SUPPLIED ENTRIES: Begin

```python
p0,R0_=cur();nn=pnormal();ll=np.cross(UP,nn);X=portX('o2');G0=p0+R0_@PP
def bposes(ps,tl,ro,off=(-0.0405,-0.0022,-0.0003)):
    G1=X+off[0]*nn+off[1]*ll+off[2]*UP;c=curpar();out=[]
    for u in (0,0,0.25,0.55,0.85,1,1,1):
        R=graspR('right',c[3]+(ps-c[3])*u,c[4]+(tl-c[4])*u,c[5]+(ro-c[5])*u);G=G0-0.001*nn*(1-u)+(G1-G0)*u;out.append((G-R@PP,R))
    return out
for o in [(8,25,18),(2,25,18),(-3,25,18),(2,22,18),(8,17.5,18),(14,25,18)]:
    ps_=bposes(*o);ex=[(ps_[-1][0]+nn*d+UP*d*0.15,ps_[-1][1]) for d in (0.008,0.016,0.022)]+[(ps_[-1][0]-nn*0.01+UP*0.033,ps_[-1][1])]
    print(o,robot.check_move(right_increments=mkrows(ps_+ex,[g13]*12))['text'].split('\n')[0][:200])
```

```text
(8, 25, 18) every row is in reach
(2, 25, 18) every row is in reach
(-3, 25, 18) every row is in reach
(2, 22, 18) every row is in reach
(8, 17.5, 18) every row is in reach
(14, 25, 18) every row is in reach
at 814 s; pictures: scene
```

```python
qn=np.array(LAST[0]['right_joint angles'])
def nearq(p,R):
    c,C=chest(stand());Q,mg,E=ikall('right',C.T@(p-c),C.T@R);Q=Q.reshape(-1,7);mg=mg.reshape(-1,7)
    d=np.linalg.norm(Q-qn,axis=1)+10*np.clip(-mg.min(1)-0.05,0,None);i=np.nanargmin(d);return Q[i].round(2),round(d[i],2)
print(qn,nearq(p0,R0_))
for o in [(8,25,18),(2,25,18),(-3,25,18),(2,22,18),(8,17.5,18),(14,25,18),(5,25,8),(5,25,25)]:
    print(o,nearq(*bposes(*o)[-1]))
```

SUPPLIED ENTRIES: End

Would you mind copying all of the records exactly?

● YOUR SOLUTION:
```python
p0,R0_=cur();nn=pnormal();ll=np.cross(UP,nn);X=portX('o2');G0=p0+R0_@PP
def bposes(ps,tl,ro,off=(-0.0405,-0.0022,-0.0003)):
    G1=X+off[0]*nn+off[1]*ll+off[2]*UP;c=curpar();out=[]
    for u in (0,0,0.25,0.55,0.85,1,1,1):
        R=graspR('right',c[3]+(ps-c[3])*u,c[4]+(tl-c[4])*u,c[5]+(ro-c[5])*u);G=G0-0.001*nn*(1-u)+(G1-G0)*u;out.append((G-R@PP,R))
    return out
for o in [(8,25,18),(2,25,18),(-3,25,18),(2,22,18),(8,17.5,18),(14,25,18)]:
    ps_=bposes(*o);ex=[(ps_[-1][0]+nn*d+UP*d*0.15,ps_[-1][1]) for d in (0.008,0.016,0.022)]+[(ps_[-1][0]-nn*0.01+UP*0.033,ps_[-1][1])]
    print(o,robot.check_move(right_increments=mkrows(ps_+ex,[g13]*12))['text'].split('\n')[0][:200])
```

```text
(8, 25, 18) every row is in reach
(2, 25, 18) every row is in reach
(-3, 25, 18) every row is in reach
(2, 22, 18) every row is in reach
(8, 17.5, 18) every row is in reach
(14, 25, 18) every row is in reach
at 814 s; pictures: scene
```

```python
qn=np.array(LAST[0]['right_joint angles'])
def nearq(p,R):
    c,C=chest(stand());Q,mg,E=ikall('right',C.T@(p-c),C.T@R);Q=Q.reshape(-1,7);mg=mg.reshape(-1,7)
    d=np.linalg.norm(Q-qn,axis=1)+10*np.clip(-mg.min(1)-0.05,0,None);i=np.nanargmin(d);return Q[i].round(2),round(d[i],2)
print(qn,nearq(p0,R0_))
for o in [(8,25,18),(2,25,18),(-3,25,18),(2,22,18),(8,17.5,18),(14,25,18),(5,25,8),(5,25,25)]:
    print(o,nearq(*bposes(*o)[-1]))
```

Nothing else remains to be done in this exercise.